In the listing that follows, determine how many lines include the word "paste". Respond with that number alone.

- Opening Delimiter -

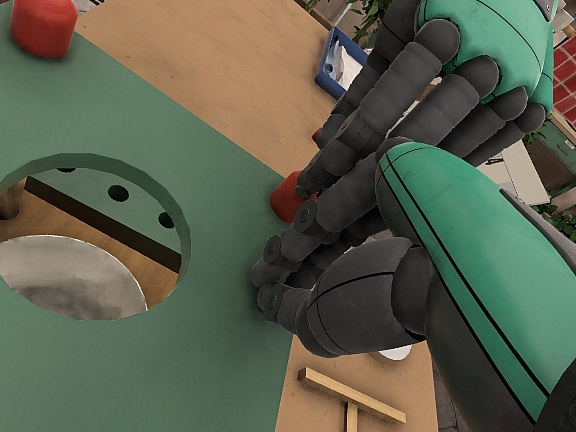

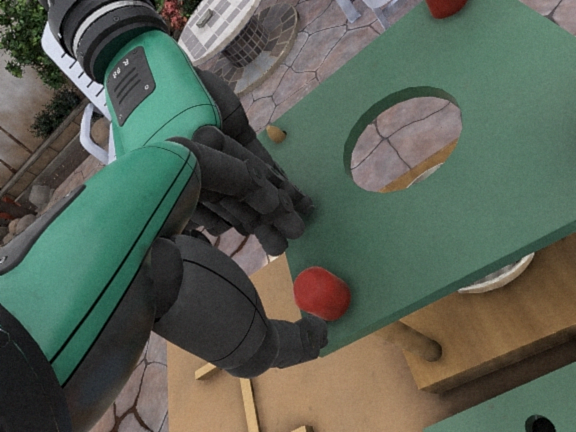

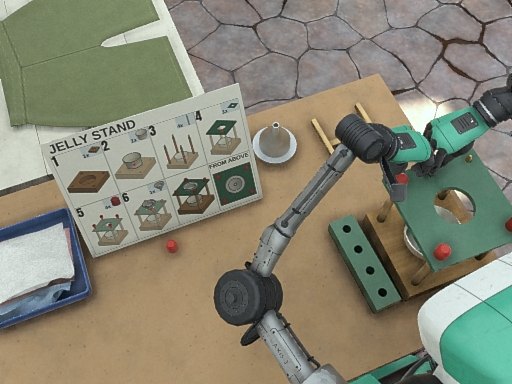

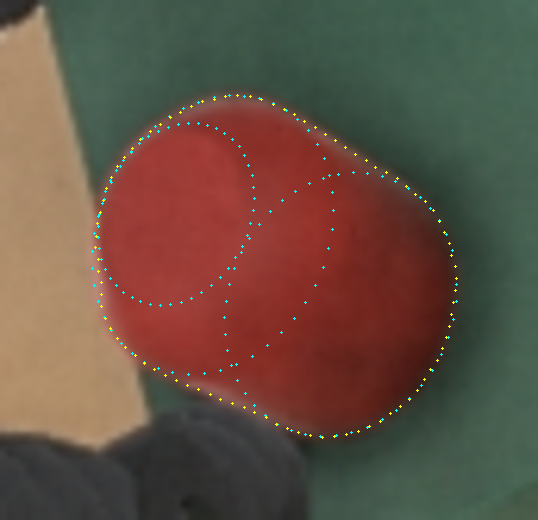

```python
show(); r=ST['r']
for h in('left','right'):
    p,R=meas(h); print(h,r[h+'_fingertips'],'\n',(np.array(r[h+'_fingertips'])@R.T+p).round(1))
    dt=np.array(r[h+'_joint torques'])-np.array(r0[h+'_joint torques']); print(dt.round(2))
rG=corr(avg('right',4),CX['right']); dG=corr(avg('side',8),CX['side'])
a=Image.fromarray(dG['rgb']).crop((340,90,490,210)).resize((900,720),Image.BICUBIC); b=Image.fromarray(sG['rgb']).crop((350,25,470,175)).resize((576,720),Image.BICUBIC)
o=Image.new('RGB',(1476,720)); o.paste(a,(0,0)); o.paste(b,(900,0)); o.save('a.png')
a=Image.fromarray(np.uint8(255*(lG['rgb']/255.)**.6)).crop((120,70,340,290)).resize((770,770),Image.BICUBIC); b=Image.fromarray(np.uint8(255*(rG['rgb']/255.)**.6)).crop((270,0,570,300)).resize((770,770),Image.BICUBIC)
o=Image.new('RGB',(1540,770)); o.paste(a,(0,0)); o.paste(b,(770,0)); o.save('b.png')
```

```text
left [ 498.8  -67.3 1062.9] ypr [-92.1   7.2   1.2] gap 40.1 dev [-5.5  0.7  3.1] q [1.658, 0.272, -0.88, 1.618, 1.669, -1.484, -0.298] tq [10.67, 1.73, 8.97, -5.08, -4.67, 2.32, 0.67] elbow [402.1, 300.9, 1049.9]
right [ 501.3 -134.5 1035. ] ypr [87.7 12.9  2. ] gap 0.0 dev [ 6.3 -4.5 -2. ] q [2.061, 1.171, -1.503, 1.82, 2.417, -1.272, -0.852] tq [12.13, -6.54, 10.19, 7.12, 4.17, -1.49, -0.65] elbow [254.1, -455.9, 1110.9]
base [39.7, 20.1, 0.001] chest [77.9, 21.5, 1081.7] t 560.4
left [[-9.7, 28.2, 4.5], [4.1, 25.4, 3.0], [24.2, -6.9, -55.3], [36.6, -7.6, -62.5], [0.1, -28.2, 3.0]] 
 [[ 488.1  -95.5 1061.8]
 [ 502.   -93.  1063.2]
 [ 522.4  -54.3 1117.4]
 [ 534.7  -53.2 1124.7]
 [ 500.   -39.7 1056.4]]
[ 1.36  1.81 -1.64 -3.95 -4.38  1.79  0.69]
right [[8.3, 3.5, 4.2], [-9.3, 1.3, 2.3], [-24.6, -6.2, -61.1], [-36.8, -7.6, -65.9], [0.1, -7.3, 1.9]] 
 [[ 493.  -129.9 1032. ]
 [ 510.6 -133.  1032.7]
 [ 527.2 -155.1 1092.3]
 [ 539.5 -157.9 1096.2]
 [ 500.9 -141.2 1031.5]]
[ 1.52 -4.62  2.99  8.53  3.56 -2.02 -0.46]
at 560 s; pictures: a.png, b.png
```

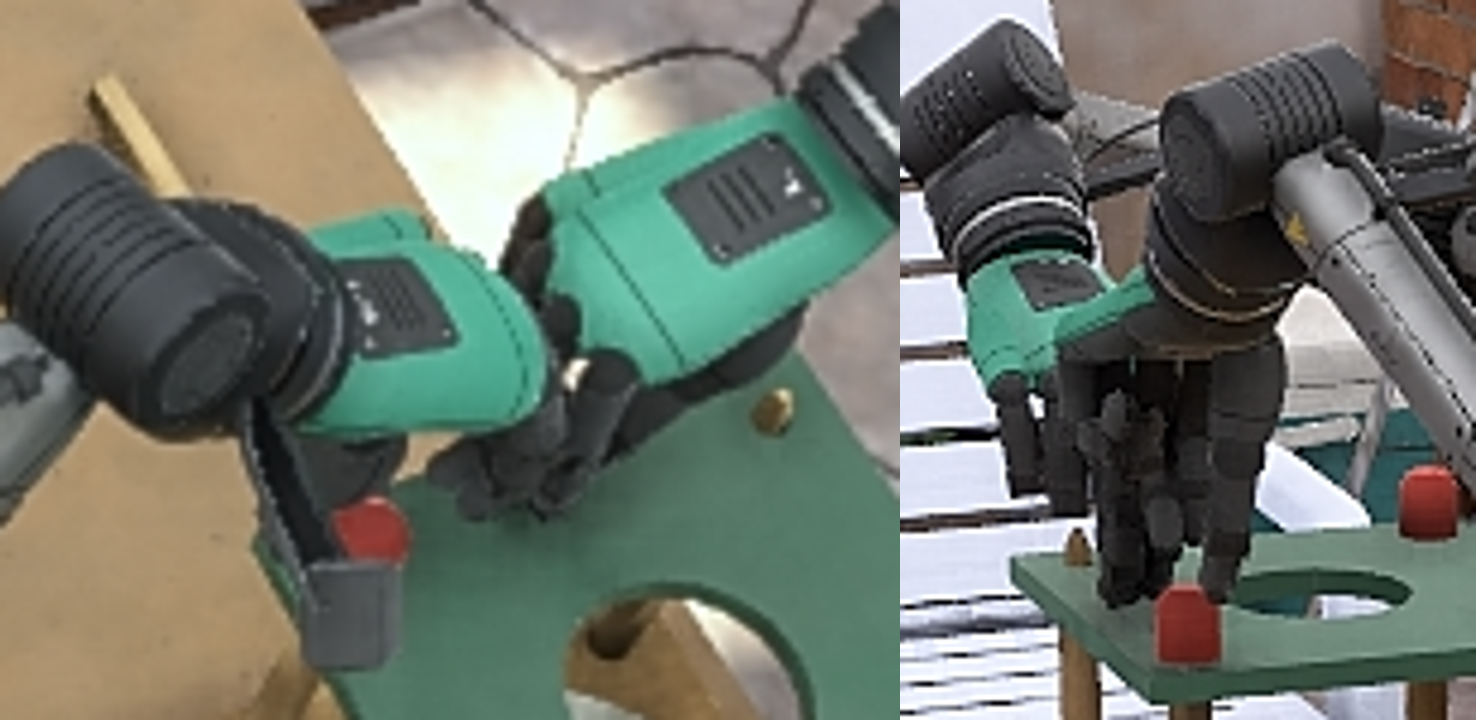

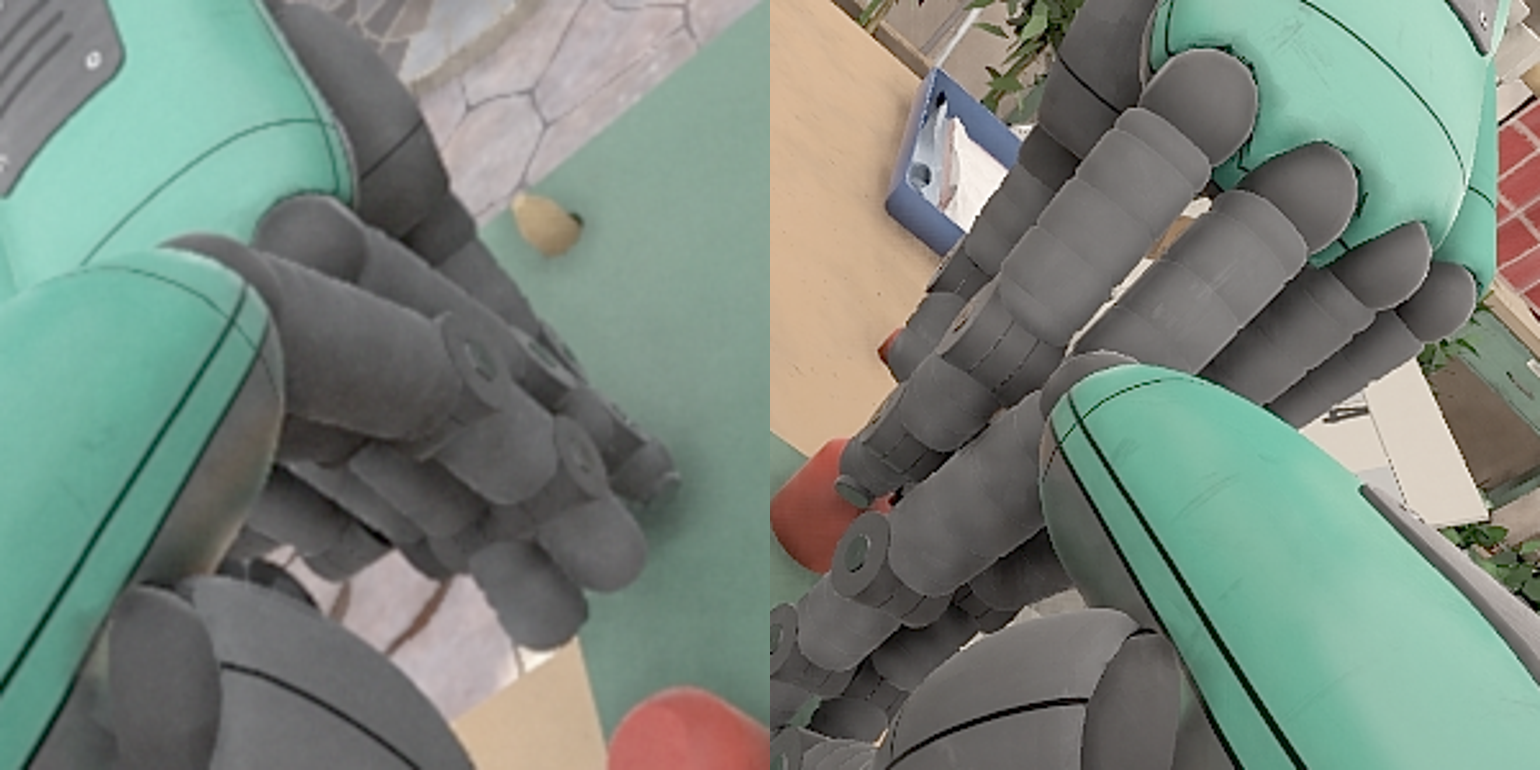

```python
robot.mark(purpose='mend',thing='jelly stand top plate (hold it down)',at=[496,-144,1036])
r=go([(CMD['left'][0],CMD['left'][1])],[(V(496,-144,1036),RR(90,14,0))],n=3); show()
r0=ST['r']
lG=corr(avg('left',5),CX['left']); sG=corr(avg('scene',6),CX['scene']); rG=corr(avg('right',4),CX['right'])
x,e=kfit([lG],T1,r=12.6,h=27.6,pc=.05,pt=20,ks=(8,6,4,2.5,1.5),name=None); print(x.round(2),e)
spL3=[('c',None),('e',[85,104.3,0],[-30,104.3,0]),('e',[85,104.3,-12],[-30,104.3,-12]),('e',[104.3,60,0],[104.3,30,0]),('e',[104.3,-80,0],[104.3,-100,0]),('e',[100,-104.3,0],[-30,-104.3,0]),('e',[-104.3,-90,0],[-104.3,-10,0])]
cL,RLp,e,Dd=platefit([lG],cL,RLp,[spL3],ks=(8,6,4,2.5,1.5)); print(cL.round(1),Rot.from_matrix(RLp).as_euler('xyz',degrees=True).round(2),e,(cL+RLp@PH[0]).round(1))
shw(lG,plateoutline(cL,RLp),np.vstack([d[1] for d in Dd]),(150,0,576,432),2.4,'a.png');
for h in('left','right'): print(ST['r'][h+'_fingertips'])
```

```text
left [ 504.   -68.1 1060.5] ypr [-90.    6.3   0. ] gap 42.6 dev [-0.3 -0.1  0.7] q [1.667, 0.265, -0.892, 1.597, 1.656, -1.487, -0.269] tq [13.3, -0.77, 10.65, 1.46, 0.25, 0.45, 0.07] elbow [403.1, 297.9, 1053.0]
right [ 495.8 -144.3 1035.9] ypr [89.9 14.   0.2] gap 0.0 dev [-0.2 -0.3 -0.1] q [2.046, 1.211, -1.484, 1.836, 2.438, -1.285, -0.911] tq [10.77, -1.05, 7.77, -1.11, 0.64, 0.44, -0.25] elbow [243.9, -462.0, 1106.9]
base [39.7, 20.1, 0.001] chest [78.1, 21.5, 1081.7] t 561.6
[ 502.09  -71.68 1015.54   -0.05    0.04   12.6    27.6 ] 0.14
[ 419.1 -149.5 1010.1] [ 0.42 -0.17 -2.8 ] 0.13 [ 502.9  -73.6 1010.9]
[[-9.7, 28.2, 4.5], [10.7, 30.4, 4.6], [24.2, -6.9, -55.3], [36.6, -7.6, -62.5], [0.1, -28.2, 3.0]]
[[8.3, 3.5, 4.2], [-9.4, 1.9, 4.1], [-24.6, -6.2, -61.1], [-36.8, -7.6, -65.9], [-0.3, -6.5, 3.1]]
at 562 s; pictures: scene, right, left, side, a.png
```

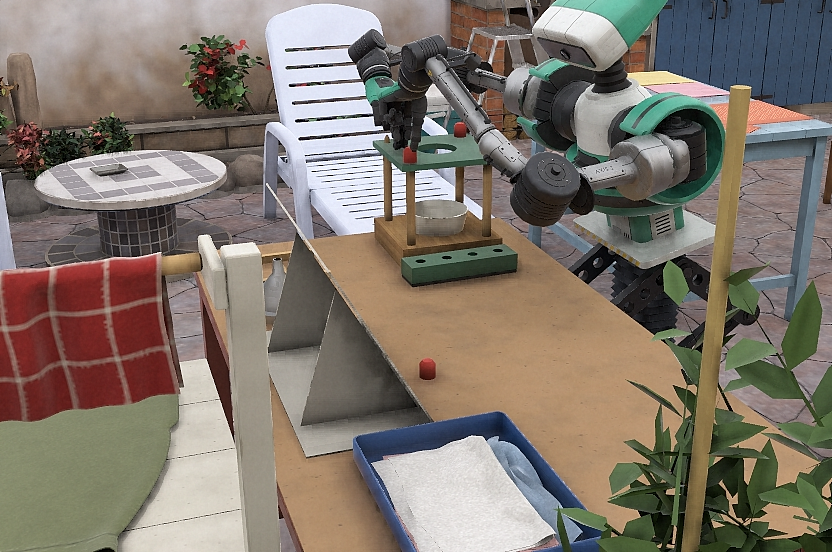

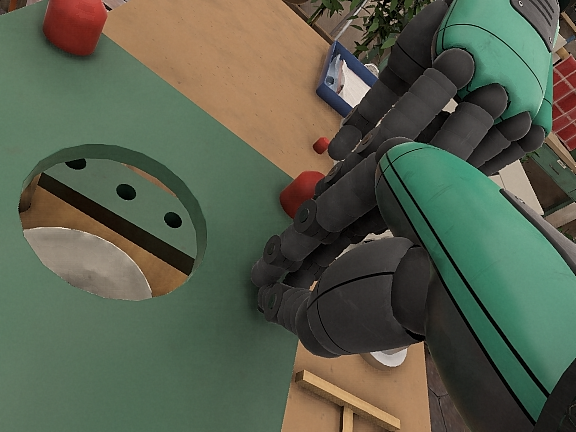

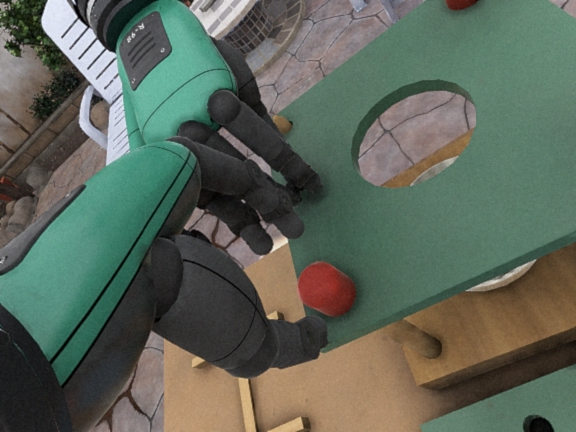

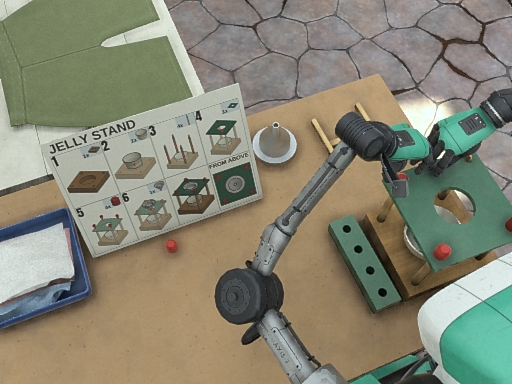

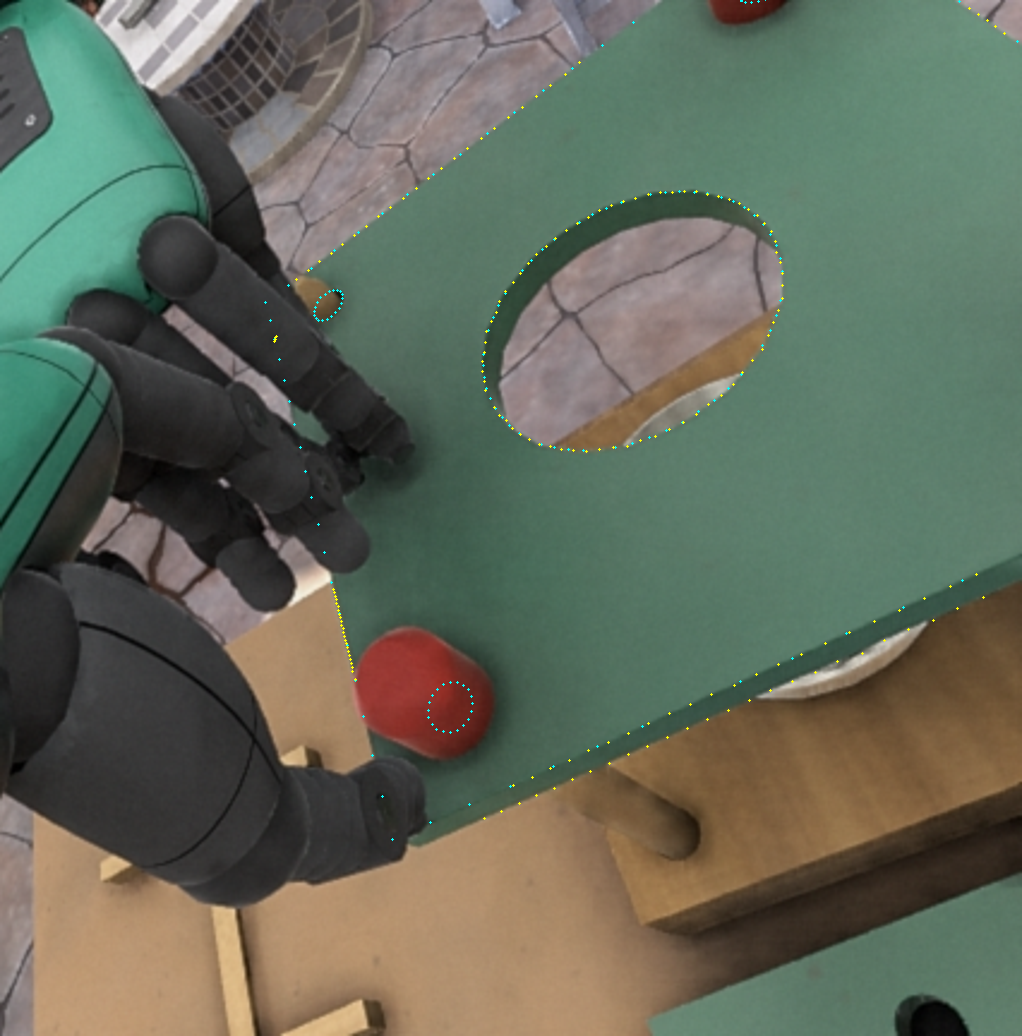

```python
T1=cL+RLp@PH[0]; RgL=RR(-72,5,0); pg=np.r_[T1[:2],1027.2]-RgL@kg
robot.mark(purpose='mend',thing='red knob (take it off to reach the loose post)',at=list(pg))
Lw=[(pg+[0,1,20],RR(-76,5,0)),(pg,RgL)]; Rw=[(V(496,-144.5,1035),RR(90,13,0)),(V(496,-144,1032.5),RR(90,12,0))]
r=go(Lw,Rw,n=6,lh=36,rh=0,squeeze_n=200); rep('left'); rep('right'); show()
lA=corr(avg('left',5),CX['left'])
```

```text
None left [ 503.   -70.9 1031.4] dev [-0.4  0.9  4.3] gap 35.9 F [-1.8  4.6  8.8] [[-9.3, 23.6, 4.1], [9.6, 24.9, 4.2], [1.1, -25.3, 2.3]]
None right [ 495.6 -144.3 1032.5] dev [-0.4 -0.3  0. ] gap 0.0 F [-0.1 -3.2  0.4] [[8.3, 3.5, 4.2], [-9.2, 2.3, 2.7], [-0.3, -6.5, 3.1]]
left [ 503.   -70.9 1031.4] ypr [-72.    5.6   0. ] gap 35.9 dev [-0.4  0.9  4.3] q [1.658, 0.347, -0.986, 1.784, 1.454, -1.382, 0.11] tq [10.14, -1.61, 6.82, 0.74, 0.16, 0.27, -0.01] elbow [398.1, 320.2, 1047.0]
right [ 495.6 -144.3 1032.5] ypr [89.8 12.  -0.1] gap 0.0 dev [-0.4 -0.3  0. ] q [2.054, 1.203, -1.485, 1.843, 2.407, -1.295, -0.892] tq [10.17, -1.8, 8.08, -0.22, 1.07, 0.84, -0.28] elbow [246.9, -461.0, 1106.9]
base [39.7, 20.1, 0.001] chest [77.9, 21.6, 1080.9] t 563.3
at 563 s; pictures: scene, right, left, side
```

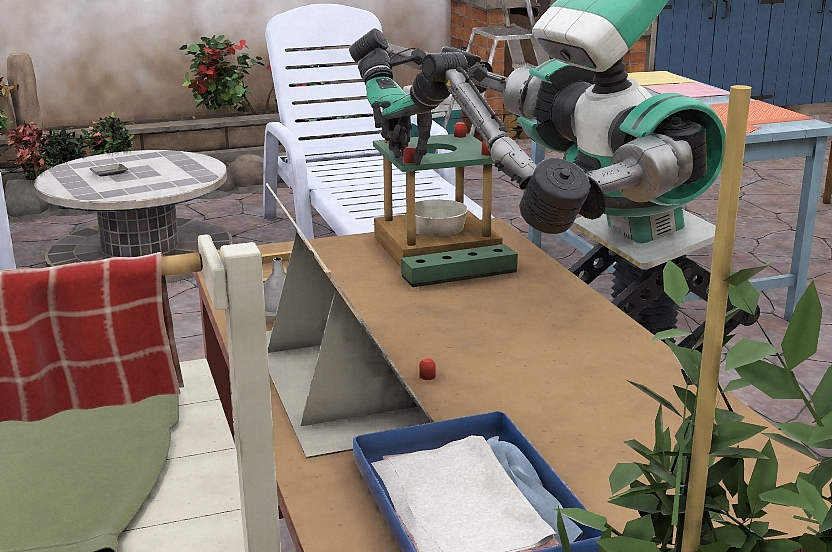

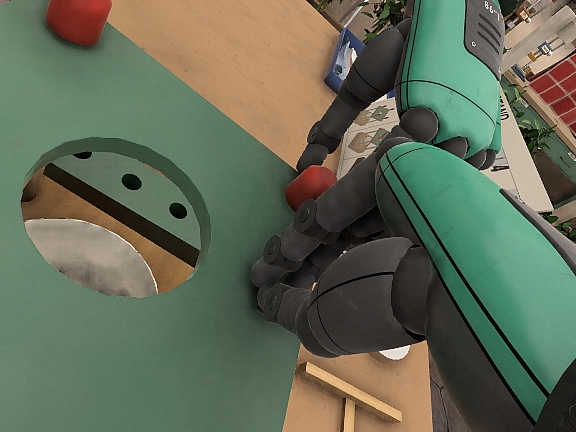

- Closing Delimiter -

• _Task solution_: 2